By thinking of politicized categories as efficacious but contingent and mutable, Butler usefully claims, deconstructing feminism's terms widens the scope of rather than prohibits a "political necessity to speak as and for women" (15): "To deconstruct the subject of feminism is not, then, to censure its usage, but, on the contrary, to release the term into a future of multiple significations, to emancipate it from the maternal or racialist ontologies to which it has been restricted, and to give it play as a site where unanticipated meanings might come to bear" (16).

The virtue of this formulation is, as Butler phrases it in a later text, that "the sense of futurity opened up by the [political] signifier as a site of rearticulations ... is the discursive occasion for hope" (Bodies That Matter 219). By "politicizing dis identification" (219), women excluded by certain formulations of "woman" can resignify the term. And different female subjects, even as they deploy their respective articulations of "women," can keep the term under continual suspicion, not only for its potential exclusions but for its possible recuperation by patriarchal meanings.

But although such a deconstruction of the feminist subject promises hope for, rather than aims to censure, the political usage of feminist terms, here it does not lead to an exploration of what such a usage might look like for particular women. Instead of discussing possible articulations of feminist subjectivity, Butler proceeds to keep the feminist "question of postmodernism" focused on a polemic about the need to deconstruct feminist categories. If this polemic can be seen as leaving to others the politicized articulations it also advocates, a crucial "unanticipated" description of feminist subjectivity is foreclosed altogether: the subject whose potential for rearticulation, enabled by her self-difference, is the condition for producing and maintaining patriarchal meanings.

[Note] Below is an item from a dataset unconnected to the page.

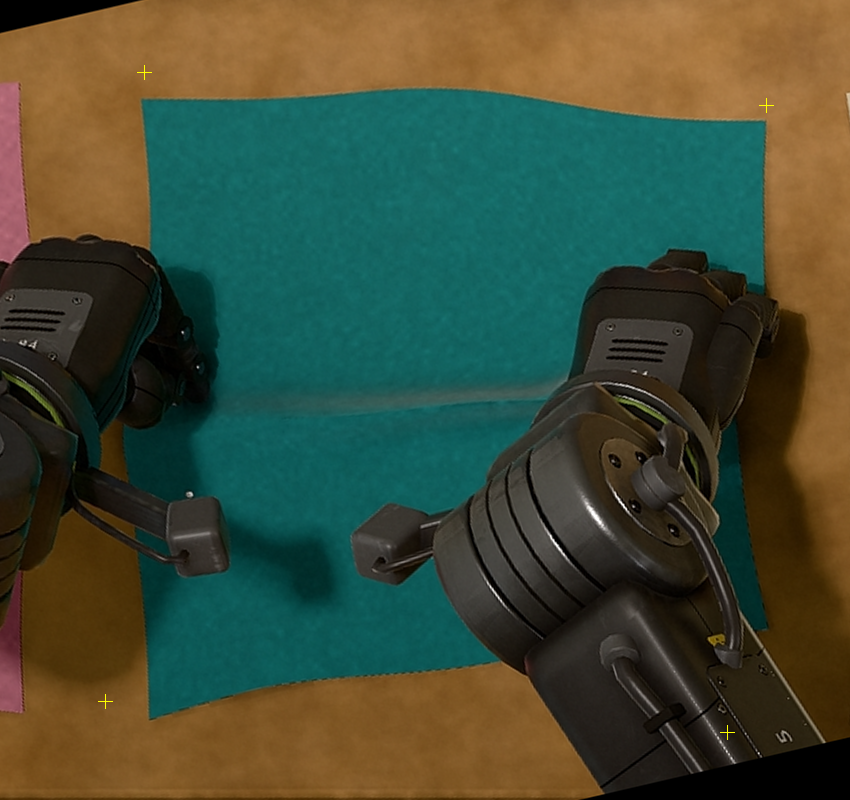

This description of the subject cannot emerge, I will argue, on account of the referents Butler attributes to "restricting" and "emancipatory" discursive strategies, respectively: restriction is a function of exclusionary identifications and "the release [of stable terms] into a future of multiple significations" ("Contingent Foundations" 16) is the condition for emancipation. This opposition between restrictive identity and a liberating production of different significations precludes questions of how patriarchal power can regulate, as well as succumb to, multiple referents for and continual renegotiations of what "woman" means. And prime among such elided questions is that of how such regulation works by articulating female identity with a subject's other positions (in race, class, nation, institutional affiliation, and so on).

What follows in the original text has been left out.